Plaintiff proffers the declaration Dr. Karlyn, her personal physician and a percipient witness. (Karlyn Decl., ¶2-3.) Dr. Karlyn declares that Dr. Krieger fell below the standard of care in diagnosing and treating Plaintiff’s infection post-surgery. (UMF 41; Karlyn Decl., ¶¶ 8-9.) Dr.

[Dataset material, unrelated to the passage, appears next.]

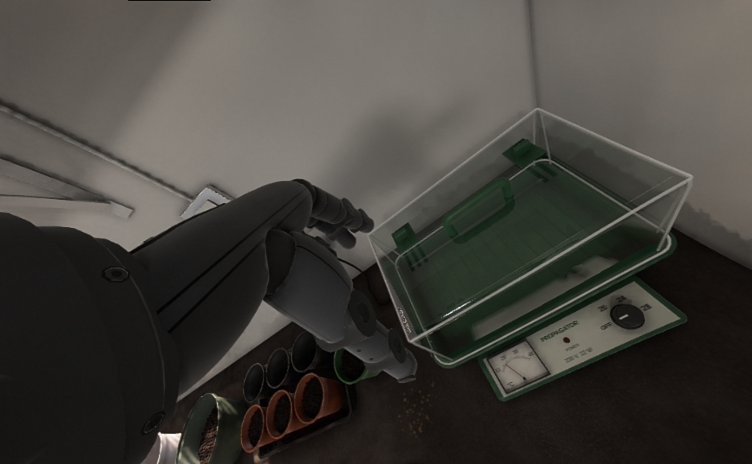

Krieger fell below the standard of care when Plaintiff informed him multiple times that she was experiencing abnormal levels of pain, and he did not investigate the possible causation of the pain or try to rule out an infection. (¶ 8b-8h.) Despite almost a dozen opportunities to diagnose the infection, Dr. Krieger failed to do so, causing Plaintiff a life-threatening infection which required hospitalization and multiple surgeries. (¶ 8i.) Dr. Karlyn concludes that, to a reasonable degree of medical probability: 1) Plaintiff’s infection of her bilateral implants and lip necrotic tissue was the direct result of Dr. Krieger’s failure to investigate, diagnose, and treat Plaintiffs condition (¶ 9); and 2) Dr. Krieger acted below the standard of care in his post-surgery treatment of Plaintiff’s infection of her bilateral implants and lip necrotic tissue (¶ 10). Dr. Krieger’s staff and employees of Rodeo also acted below the standard of care during their post-surgery care and treatment of Plaintiff. (¶ 11.)

 

Plaintiff’s conflicting evidence of her reports of pain to Dr. Krieger also disputes many of the material facts underlying Defendant’s expert’s declaration, including UMFs 5, and 7-18. Defendants contend that Plaintiff made no complaints of pain to Dr. Krieger until eight weeks post-surgery – February 5, 2022. (UMF 5-15.) To the contrary, Plaintiff indicated to Dr. Krieger her breasts were very painful, which would be a common symptom of an infection. (Manning Decl., ¶¶ 13, 15, 19, 22.) For instance, UMF 18 claims that Plaintiff reported a “complete resolution of her symptoms,” but Plaintiff declares that she did not see Dr. Krieger on February 7, 2022, due to her high fevers. (Id., ¶24.) Dr. Dubrow rendered his opinion on Dr. Krieger’s breach of the standard of care based on Dr. Krieger’s notes, which apparently did not include Plaintiff’s complaints of pain. As shown by Dr. Karlyn’s declaration, Dr. Krieger ignoring Plaintiff’s reports of pain would tend to show that Defendants breached the standard of care. (Karlyn Decl., ¶¶ 5, 8.)  For these reasons, there is a dispute of material facts mandating a denial of Defendants’ motion.

 

Accordingly, the motion for summary judgment is DENIED.